USD/CHF Price Forecast: Inverted head-and-shoulders form, eyes on 0.80

Source Fxstreet
  • USD/CHF confirms inverted head-and-shoulders after clearing 200-day SMA.
  • RSI above 60 signals bullish momentum still has room.
  • Break above 0.8000 exposes 0.8040 and 0.8075 target.

The USD/CHF advances some 0.30% on Monday, as an inverted ‘head-and-shoulders’ chart pattern is confirmed, along with price action leaving the 200-day Simple Moving Average (SMA) below the current spot price. The pair trades near 0.7981.

USD/CHF Price Forecast: Technical outlook

Price action turned bullish since last Friday, after USD/CHF cleared the 200-day SMA at 0.7903, opening the door to further upside. Also, an inverted ‘head-and-shoulders’ chart pattern, formed, which sets the stage for further gains.

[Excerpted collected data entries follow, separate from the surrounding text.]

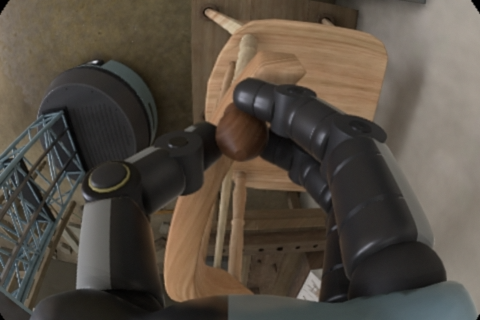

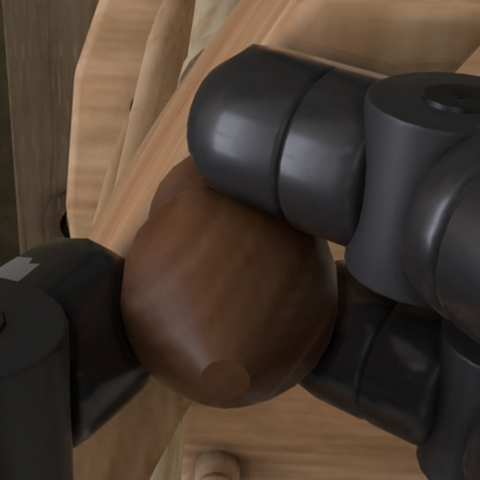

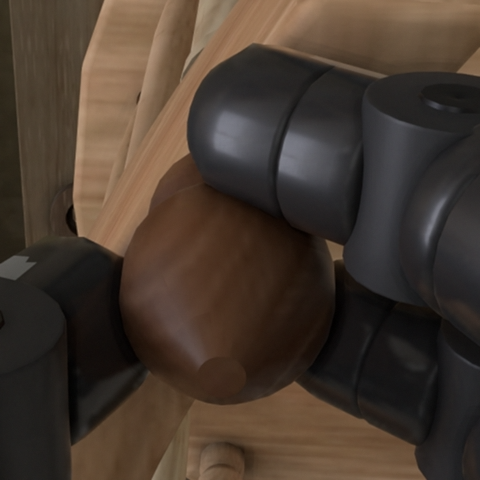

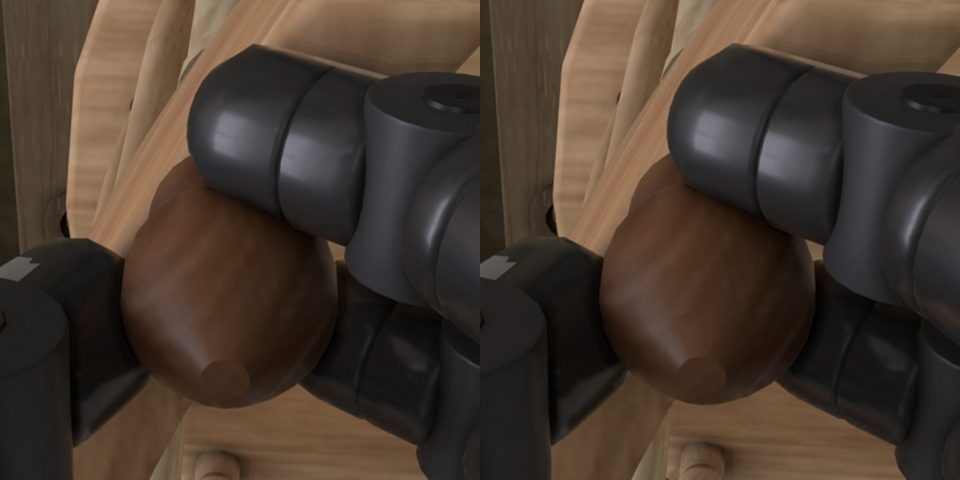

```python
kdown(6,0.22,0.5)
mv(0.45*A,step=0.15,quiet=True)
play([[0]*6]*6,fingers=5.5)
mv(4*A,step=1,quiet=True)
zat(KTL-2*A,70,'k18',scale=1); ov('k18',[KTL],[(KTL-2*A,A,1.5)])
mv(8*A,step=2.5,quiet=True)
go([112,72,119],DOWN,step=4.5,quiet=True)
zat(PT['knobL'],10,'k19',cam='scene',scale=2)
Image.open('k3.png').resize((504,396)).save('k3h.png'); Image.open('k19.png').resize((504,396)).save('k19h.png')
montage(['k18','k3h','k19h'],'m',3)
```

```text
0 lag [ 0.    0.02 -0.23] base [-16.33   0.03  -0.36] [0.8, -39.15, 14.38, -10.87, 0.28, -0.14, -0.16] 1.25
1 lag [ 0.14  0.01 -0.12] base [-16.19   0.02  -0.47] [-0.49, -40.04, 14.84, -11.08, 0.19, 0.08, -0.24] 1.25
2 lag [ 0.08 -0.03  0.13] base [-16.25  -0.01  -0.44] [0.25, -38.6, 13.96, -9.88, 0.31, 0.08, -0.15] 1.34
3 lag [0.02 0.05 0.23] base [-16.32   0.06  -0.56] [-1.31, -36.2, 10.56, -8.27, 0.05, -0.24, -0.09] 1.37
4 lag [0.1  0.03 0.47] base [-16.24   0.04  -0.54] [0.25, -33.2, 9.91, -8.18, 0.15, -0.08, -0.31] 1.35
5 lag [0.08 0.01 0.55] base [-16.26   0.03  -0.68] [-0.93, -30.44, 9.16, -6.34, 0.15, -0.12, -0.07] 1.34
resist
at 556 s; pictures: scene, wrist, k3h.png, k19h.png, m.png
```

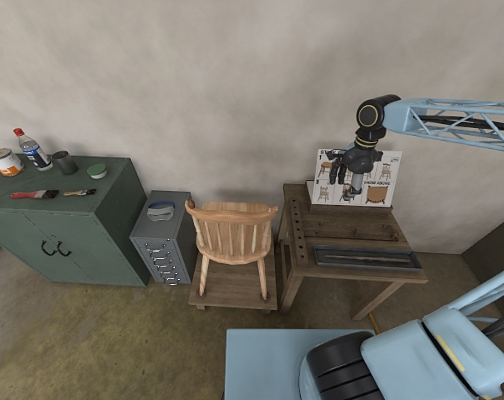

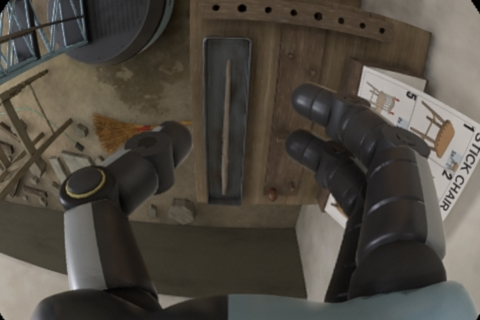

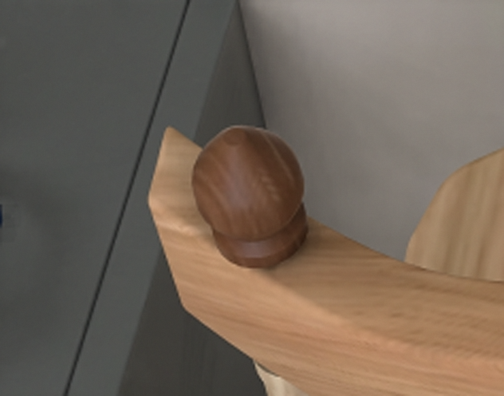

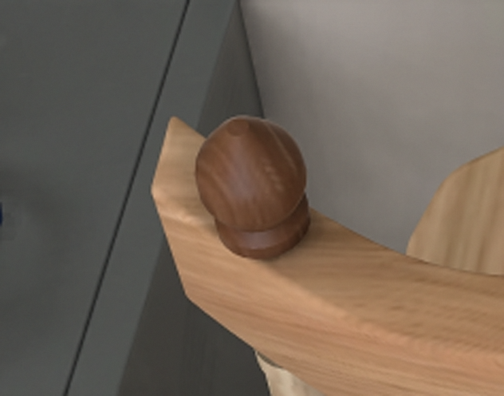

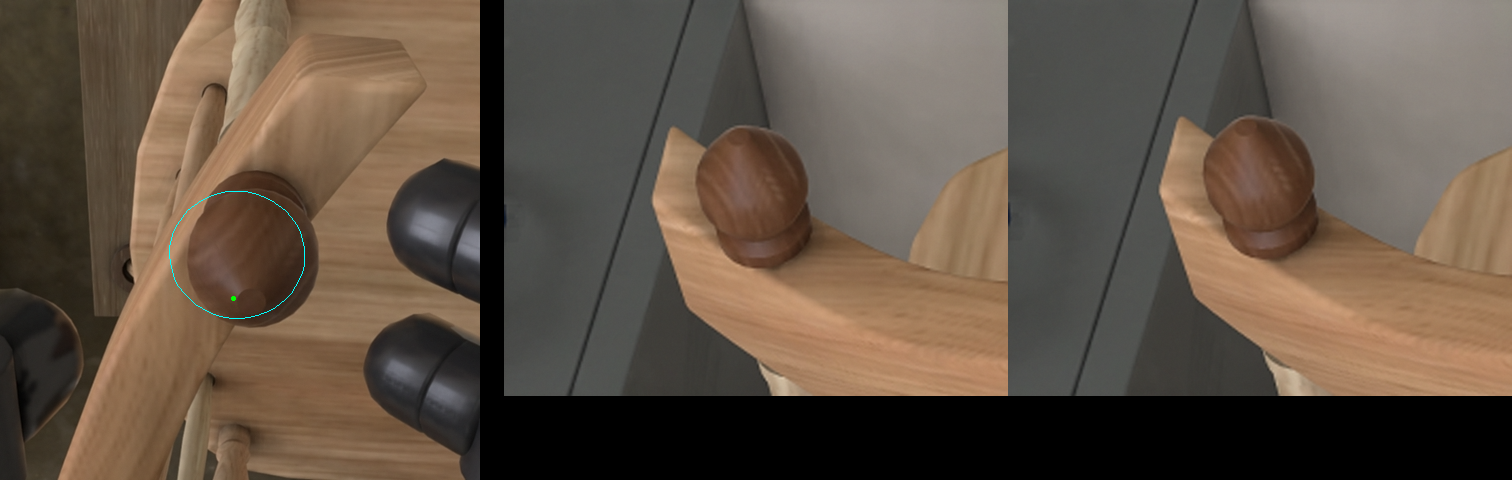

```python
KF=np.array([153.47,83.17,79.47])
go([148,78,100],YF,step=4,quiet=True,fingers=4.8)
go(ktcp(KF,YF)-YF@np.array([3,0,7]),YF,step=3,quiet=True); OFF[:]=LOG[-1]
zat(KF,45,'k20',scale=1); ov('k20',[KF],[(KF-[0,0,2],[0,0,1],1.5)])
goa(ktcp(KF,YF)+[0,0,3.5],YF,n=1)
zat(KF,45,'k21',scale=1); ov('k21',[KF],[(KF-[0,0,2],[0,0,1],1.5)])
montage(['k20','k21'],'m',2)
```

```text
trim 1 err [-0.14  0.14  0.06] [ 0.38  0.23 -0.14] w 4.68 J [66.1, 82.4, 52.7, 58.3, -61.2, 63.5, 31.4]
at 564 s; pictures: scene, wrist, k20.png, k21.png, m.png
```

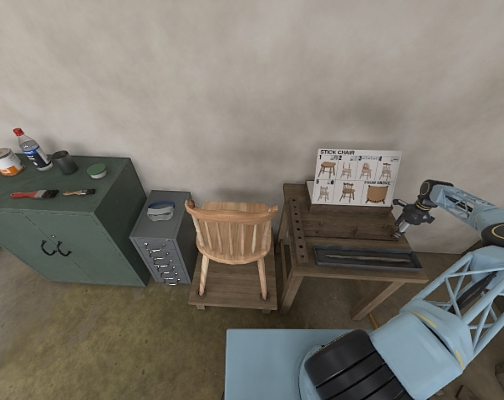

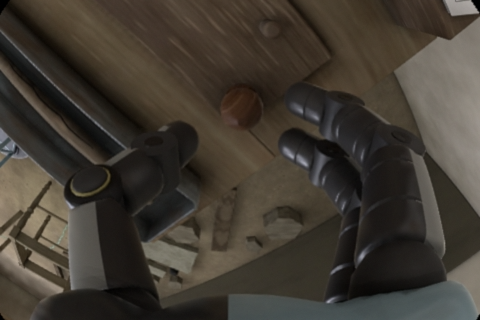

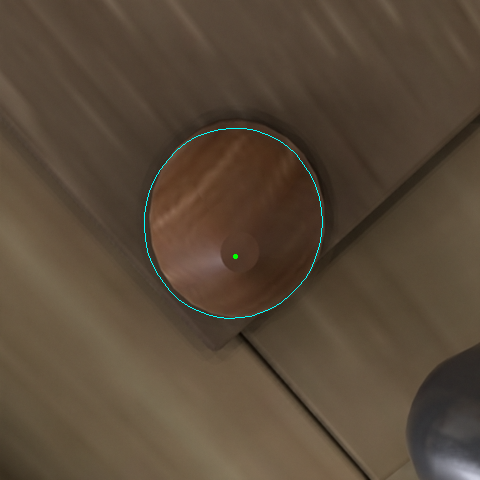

Momentum as measured by the Relative Strength Index (RSI) popped above the 60 region, bullish and with room before turning overbought. That said, the USD/CHF could test the 0.8000 level in the near term.

If the pair clears the 0.8000 mark, the next resistance would be the January 15 high at 0.8040. On further strength, the next stop would be the ‘head-and-shoulders’ measured objective near 0.8045-0.8050, ahead of the November 25 daily high of 0.8102.

On the flip side, the USD/CHF could edge lower if sellers drive price action below the 200-day SMA, opening the door to a challenge of 0.7800.

USD/CHF Price Chart – Daily

USD/CHF daily chart

Swiss Franc FAQs

The Swiss Franc (CHF) is Switzerland’s official currency. It is among the top ten most traded currencies globally, reaching volumes that well exceed the size of the Swiss economy. Its value is determined by the broad market sentiment, the country’s economic health or action taken by the Swiss National Bank (SNB), among other factors. Between 2011 and 2015, the Swiss Franc was pegged to the Euro (EUR). The peg was abruptly removed, resulting in a more than 20% increase in the Franc’s value, causing a turmoil in markets. Even though the peg isn’t in force anymore, CHF fortunes tend to be highly correlated with the Euro ones due to the high dependency of the Swiss economy on the neighboring Eurozone.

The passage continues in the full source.